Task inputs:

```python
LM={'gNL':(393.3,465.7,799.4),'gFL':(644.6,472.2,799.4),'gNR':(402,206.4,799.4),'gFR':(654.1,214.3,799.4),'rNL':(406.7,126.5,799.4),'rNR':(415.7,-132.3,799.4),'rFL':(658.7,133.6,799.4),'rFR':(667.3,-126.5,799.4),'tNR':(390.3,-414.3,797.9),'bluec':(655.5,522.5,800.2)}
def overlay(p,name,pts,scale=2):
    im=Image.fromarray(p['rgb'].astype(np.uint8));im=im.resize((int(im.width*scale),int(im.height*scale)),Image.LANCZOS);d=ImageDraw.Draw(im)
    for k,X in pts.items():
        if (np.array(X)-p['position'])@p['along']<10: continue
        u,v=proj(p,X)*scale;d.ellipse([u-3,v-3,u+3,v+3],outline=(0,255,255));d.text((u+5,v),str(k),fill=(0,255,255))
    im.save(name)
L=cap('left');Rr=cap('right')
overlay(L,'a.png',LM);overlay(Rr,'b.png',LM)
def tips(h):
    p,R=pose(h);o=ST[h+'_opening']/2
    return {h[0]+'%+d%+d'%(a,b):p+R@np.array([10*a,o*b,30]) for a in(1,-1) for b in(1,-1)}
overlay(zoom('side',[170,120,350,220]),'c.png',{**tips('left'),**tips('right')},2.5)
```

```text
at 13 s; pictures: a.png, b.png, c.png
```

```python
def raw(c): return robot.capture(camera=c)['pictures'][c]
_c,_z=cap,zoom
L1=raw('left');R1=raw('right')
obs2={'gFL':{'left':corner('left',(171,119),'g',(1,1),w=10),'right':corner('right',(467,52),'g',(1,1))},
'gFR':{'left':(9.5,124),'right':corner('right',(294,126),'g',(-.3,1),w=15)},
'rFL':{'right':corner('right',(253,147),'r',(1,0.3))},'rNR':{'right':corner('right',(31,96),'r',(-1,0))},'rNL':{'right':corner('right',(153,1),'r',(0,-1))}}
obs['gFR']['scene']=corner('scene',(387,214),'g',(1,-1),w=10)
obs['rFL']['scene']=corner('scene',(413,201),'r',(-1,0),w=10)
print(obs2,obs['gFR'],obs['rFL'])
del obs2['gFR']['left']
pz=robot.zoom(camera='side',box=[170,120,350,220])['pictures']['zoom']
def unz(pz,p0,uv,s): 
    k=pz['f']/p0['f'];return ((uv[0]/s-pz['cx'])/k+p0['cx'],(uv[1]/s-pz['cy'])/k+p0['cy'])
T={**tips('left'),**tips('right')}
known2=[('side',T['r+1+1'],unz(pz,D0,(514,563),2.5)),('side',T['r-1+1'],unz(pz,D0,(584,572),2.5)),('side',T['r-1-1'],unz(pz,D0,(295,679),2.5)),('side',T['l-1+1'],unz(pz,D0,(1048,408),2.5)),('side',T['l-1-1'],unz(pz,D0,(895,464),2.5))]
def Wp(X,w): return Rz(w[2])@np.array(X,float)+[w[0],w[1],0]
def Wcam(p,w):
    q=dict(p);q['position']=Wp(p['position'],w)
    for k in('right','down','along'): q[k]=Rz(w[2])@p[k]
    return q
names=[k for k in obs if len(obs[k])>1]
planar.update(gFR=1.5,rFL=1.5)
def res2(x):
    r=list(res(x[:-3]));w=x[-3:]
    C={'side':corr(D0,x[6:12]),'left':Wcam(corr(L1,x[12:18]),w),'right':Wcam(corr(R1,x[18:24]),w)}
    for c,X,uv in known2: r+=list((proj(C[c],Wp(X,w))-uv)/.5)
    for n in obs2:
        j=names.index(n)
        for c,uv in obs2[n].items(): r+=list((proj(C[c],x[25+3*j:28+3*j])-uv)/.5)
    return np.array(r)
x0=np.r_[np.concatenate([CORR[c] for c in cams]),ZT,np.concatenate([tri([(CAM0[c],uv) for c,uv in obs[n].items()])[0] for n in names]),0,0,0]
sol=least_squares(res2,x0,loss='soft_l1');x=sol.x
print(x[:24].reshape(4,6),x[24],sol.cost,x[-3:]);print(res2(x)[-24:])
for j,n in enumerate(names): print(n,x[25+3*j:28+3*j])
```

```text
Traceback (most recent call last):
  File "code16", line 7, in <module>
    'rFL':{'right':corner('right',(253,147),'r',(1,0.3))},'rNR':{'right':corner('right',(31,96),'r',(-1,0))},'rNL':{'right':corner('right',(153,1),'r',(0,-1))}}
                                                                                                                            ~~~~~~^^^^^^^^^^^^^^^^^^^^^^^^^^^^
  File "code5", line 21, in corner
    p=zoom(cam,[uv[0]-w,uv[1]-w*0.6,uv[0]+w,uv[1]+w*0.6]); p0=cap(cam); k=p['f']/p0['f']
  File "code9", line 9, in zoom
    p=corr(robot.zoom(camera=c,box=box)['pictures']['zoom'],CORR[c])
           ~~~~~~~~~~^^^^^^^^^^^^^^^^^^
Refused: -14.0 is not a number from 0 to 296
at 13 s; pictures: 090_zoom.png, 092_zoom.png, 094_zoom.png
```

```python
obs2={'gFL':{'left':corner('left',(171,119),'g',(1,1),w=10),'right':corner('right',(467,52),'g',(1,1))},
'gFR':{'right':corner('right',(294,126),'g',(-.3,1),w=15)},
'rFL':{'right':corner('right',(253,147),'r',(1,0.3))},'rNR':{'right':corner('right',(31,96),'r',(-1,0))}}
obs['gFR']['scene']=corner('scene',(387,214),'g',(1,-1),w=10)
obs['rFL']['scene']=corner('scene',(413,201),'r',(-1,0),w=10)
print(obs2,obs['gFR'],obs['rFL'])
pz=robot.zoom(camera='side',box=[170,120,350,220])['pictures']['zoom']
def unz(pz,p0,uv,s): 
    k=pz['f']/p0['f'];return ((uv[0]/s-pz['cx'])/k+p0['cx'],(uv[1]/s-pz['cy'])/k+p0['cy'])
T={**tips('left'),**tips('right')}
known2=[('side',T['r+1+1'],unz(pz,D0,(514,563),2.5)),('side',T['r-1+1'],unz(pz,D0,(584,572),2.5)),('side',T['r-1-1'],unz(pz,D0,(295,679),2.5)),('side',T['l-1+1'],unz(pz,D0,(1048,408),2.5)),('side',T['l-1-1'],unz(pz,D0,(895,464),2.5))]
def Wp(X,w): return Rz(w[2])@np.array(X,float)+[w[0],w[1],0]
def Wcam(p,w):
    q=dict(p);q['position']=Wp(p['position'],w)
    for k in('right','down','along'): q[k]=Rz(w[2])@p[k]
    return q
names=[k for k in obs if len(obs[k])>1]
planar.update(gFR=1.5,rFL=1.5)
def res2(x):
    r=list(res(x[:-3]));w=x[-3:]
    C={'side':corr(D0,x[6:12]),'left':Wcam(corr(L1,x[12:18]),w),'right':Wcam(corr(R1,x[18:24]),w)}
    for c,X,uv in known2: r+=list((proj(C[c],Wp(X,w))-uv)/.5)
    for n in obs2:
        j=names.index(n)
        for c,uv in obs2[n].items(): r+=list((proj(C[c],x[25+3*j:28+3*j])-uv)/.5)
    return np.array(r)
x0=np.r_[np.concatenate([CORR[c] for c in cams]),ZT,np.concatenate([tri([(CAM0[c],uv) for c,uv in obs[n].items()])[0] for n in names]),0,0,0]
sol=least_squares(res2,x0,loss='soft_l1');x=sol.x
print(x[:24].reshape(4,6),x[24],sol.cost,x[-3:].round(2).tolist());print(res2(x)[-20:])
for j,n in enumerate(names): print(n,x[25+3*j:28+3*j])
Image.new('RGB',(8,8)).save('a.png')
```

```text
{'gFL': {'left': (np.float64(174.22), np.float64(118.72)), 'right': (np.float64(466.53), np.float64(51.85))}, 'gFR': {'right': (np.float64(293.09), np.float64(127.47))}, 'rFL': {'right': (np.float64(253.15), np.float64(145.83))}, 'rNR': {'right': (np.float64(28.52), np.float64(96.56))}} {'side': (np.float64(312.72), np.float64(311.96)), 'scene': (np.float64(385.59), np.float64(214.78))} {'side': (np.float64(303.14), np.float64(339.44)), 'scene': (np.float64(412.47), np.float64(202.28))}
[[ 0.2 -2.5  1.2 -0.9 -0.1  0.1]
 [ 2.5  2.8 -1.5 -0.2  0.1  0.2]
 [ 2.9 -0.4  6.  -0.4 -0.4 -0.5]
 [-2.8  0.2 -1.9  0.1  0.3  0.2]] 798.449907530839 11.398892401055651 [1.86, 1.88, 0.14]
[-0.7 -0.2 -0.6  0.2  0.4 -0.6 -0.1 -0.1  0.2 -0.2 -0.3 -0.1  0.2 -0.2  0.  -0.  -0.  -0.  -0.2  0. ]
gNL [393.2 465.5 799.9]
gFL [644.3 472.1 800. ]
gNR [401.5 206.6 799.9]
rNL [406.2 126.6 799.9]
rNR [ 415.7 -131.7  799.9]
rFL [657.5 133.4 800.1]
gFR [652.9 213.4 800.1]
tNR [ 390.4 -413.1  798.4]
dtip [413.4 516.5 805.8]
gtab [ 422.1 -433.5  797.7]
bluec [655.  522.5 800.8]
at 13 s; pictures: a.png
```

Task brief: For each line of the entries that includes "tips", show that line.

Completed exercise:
def tips(h):
overlay(zoom('side',[170,120,350,220]),'c.png',{**tips('left'),**tips('right')},2.5)
T={**tips('left'),**tips('right')}
T={**tips('left'),**tips('right')}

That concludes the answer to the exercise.